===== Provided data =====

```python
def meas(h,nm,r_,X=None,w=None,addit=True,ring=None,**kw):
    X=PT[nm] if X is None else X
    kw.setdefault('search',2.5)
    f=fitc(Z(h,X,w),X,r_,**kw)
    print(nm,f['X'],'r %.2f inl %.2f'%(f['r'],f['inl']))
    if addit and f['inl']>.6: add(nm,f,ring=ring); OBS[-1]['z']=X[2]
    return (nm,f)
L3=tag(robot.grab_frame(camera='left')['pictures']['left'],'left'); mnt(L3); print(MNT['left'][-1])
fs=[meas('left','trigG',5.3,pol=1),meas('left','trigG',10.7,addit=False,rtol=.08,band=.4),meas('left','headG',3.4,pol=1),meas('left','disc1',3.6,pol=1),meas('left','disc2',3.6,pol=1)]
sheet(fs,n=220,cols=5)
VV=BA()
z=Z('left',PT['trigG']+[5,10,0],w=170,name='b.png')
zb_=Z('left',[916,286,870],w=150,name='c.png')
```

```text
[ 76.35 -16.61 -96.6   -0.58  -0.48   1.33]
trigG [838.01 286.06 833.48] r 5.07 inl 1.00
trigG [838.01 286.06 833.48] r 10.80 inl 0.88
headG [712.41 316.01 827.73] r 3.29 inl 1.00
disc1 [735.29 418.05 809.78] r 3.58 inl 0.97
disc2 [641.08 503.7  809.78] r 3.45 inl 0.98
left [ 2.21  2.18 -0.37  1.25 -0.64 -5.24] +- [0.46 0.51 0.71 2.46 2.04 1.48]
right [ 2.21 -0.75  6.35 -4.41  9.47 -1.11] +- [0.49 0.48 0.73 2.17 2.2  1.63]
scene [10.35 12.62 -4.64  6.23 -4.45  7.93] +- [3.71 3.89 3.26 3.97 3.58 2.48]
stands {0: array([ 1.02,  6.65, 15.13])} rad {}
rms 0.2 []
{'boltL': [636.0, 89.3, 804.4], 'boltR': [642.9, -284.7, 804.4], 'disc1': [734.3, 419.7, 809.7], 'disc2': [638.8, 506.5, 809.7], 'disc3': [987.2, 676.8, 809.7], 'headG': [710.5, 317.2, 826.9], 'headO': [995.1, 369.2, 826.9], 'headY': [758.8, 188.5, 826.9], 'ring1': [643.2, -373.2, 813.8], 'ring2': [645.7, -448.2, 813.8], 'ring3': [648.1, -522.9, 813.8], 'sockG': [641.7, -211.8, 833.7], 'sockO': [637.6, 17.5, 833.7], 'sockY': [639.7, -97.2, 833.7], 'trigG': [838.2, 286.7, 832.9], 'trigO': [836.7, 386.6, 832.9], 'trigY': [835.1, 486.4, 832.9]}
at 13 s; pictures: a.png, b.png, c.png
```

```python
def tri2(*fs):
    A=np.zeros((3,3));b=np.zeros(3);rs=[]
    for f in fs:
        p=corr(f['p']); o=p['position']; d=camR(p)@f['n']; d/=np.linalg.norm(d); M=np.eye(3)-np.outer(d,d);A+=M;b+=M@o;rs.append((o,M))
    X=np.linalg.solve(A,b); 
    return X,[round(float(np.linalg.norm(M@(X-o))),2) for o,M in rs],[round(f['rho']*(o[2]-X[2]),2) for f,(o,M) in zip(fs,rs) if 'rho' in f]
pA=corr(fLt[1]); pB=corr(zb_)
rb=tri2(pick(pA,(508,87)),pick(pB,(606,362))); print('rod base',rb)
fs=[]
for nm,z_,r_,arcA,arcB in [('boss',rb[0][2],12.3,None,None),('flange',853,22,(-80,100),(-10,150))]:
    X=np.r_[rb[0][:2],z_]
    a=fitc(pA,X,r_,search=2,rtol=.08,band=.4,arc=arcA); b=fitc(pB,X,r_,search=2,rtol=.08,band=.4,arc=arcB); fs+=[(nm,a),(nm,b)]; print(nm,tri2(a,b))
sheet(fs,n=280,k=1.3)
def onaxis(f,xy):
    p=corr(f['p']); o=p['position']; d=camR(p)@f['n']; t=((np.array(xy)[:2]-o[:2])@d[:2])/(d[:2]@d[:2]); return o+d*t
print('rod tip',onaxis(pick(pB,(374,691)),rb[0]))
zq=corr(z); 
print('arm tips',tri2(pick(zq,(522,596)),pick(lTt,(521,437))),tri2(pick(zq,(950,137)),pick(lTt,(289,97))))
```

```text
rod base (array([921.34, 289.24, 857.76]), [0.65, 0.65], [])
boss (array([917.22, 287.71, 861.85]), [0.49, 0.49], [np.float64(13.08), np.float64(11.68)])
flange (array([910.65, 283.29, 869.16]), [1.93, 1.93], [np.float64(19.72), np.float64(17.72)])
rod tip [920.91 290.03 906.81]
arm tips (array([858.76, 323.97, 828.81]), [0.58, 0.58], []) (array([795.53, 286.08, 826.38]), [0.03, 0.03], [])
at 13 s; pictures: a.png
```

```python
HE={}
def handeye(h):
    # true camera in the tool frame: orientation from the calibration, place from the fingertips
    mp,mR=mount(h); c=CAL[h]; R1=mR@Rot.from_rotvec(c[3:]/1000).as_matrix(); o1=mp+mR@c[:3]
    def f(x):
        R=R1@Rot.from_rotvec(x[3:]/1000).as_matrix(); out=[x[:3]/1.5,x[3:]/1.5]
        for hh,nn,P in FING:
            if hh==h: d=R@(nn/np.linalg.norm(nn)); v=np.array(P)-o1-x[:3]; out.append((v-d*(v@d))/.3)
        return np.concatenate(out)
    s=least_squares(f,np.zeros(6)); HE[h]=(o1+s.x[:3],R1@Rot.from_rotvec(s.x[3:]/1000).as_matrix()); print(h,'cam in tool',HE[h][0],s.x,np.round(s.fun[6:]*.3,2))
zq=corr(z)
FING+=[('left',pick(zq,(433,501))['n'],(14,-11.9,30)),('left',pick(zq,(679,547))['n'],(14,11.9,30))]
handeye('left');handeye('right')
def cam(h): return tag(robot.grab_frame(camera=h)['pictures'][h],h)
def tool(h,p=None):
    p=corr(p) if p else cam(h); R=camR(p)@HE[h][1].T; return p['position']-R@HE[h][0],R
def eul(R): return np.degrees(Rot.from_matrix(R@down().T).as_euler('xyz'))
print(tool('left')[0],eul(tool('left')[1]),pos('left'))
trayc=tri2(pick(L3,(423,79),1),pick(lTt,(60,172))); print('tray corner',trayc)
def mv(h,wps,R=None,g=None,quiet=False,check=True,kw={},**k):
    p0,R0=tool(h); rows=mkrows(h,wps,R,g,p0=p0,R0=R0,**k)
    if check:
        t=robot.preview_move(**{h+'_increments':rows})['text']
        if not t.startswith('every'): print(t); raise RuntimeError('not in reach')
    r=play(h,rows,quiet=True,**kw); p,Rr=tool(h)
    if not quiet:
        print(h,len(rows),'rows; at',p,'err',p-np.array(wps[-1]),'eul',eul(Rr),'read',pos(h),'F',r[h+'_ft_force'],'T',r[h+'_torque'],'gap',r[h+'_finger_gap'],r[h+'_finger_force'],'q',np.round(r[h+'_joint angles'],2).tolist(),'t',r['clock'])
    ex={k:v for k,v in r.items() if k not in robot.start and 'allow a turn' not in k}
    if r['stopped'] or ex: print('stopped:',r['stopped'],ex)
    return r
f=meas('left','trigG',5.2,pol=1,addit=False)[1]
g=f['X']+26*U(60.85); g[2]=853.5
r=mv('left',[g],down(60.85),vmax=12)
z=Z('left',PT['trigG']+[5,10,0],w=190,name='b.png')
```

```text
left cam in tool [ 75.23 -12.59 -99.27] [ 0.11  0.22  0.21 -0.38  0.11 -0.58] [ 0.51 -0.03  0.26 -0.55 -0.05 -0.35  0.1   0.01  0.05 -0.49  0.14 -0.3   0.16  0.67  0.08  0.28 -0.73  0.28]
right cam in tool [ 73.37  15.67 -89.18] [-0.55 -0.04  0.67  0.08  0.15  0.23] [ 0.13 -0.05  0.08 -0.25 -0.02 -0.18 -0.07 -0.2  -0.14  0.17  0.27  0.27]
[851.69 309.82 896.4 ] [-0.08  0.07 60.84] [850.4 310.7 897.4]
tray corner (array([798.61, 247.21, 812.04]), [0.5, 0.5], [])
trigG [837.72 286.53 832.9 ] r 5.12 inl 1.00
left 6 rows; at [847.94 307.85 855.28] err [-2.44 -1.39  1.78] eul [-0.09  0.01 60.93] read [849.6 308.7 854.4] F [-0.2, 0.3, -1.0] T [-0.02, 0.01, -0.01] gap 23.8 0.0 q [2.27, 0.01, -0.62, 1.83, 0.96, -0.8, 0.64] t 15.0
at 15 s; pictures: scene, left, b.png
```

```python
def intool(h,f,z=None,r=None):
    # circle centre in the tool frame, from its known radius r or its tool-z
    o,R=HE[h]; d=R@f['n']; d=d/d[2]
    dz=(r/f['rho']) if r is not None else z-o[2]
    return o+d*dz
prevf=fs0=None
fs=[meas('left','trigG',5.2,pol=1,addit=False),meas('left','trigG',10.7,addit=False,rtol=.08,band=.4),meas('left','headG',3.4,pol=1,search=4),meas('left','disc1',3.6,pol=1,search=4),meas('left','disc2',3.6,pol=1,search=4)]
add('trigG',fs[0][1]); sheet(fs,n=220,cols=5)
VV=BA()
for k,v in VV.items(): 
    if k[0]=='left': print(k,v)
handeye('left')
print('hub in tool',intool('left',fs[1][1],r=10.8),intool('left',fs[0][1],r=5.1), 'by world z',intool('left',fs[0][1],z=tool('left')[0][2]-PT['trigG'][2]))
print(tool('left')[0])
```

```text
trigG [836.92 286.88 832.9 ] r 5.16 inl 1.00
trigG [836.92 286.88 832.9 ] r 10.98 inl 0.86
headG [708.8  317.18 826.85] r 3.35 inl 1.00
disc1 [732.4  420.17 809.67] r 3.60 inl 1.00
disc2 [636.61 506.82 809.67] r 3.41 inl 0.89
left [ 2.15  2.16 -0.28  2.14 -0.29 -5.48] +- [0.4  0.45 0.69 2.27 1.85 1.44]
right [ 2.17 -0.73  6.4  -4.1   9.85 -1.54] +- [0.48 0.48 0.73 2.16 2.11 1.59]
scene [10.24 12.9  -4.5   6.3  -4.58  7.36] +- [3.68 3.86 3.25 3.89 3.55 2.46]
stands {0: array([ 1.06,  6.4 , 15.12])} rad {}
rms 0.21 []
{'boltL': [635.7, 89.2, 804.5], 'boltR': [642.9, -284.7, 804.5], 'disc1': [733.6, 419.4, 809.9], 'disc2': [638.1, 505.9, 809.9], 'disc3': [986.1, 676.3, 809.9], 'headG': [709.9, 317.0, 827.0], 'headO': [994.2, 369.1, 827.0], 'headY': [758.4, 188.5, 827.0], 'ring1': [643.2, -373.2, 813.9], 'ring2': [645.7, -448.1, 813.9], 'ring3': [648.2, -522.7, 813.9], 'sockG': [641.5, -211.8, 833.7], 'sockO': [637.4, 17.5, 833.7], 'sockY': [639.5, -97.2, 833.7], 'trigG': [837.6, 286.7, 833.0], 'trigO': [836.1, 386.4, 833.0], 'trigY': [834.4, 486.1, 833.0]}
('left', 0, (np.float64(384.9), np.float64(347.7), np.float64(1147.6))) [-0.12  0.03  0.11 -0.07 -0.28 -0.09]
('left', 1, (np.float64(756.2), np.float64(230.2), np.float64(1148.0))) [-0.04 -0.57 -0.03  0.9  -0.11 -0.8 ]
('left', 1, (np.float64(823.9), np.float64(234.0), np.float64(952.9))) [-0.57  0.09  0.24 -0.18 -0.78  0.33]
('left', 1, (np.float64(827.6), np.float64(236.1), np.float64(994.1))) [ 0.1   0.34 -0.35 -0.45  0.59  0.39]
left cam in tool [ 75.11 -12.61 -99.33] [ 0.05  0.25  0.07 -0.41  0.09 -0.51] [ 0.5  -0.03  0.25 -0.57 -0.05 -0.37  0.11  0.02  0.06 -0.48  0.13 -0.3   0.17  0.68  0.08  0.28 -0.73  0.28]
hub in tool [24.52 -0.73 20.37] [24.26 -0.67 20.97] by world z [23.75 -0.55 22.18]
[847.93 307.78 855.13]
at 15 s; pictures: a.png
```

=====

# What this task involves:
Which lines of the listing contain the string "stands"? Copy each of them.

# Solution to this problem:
stands {0: array([ 1.02,  6.65, 15.13])} rad {}
stands {0: array([ 1.06,  6.4 , 15.12])} rad {}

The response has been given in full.